Signs. That’s what we see. The perhaps foolish gesture of hope that is art-making. That beautiful cut flower that rots in the vase and putrefies its water. Live to live. Live and die. We pick ourselves up and go forth. Tabula Rasa. A new beginning. Despite the unbearable we nonetheless bear. Growth and decay. Over and over. It leaves its mark on us as we leave our mark on it. The human being. The artist. James Balla makes paintings tuned to this station. The dream, the illusion, the real. Memories, dreams, visions. Clairvoyance. Second sight. Where does it begin? Where does it end? The circles. The seasons? In life and death? Does art transcend that? James Balla believes so. His work is proof. His work is exhibit A.
But we can forget about all that. The living and dying. The hope and despair. The happy sad. The way they define each other all too well. Here again we have that simplicity. Complexity broken down. Broken down into shapes. Vessels that try to contain some unfathomable fluid in place. Fluid life that spills out, that is otherwise without shape, without contours, without order. A mess. And then patterns. Degrees of patterns. Patterns of things real or imagined. Patterns of stripes. Patterns of flowers. Patterns of clouds. Patterns in space. Patterns in dreams. Real or imagined. James Balla gifts us a painting. A sign. A sign of life. Of truth. In the mystery that is life and art we get a moment’s peace. The beauty makes it so.
And still. It is just a moment. The work keeps vacillating! Of course! Kind to be cruel; cruel to be kind. Can't make up its mind. Back and forth. Gentle tough. Big picture attention to details. James Balla keeps us moving. The new day. Anything can happen.
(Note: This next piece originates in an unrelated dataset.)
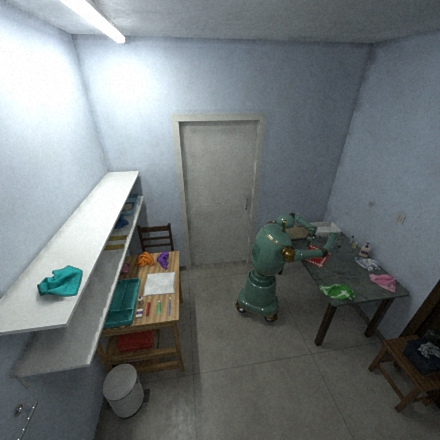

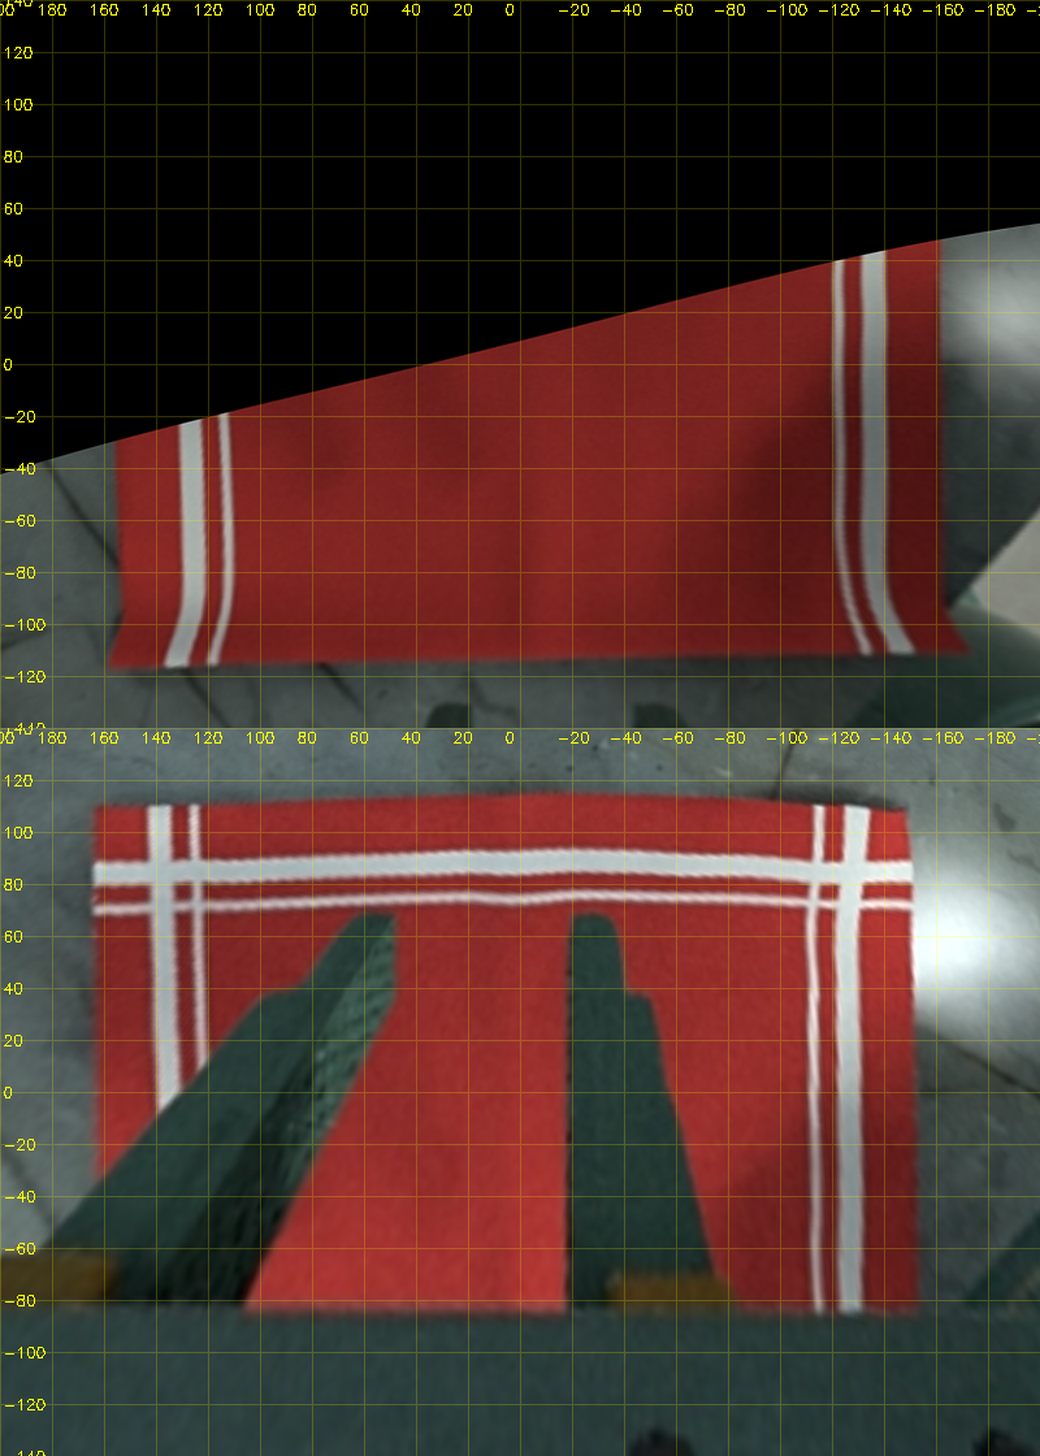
But the proof is in the pudding; it all comes out in the wash. There is this thing. The work of art. The poem. The painting. Yes. That is it. All that matters. The talk stops there. And then starts. The work happens. The painting happens. It is born. It is real. And after every winter the bear comes out of his cave, the birds migrate back north, the perennials blossom and bloom. The winter turns to spring and summer. The resurrection! The power and the glory! For ever and ever? Amen!
We have this to look forward to and we do. Wash away the winter; summer is here. A new season. A new body of work from the poet artist James Balla! Behold! Ecco! And of course, as always, just a word of caution! Keep your eyes peeled! Things aren't what they seem. Pay attention. And let the work play, wash over you, sneak up on you like that tsunami. Feet in the sand, feet in the surf. Waves going in and out.
You get to muse like he muses. See like he sees. Feel like he feels. Dream like he dreams. On nature. On life. On love. On art. On stars. On clouds! On all of those things and more!
And what of all their opposites? They are there. On hold, if only for a moment. Sort of. Finding the beginning or the end is that bowl of spaghetti. Never mind. Won't happen. Just eat! Mangiare! Enjoy! And be happy! Go on! Summer won't last forever!
Addison Parks, Spring Hill, 2013
James Balla has an upcoming retrospective at PAAM in Provincetown opening June 28, 2013
Somewhere between the clash of words,the clash of worlds the work lives.Thank you Addison for placing Balla's work afloat on a sea of change.Otherwise it would not know itself.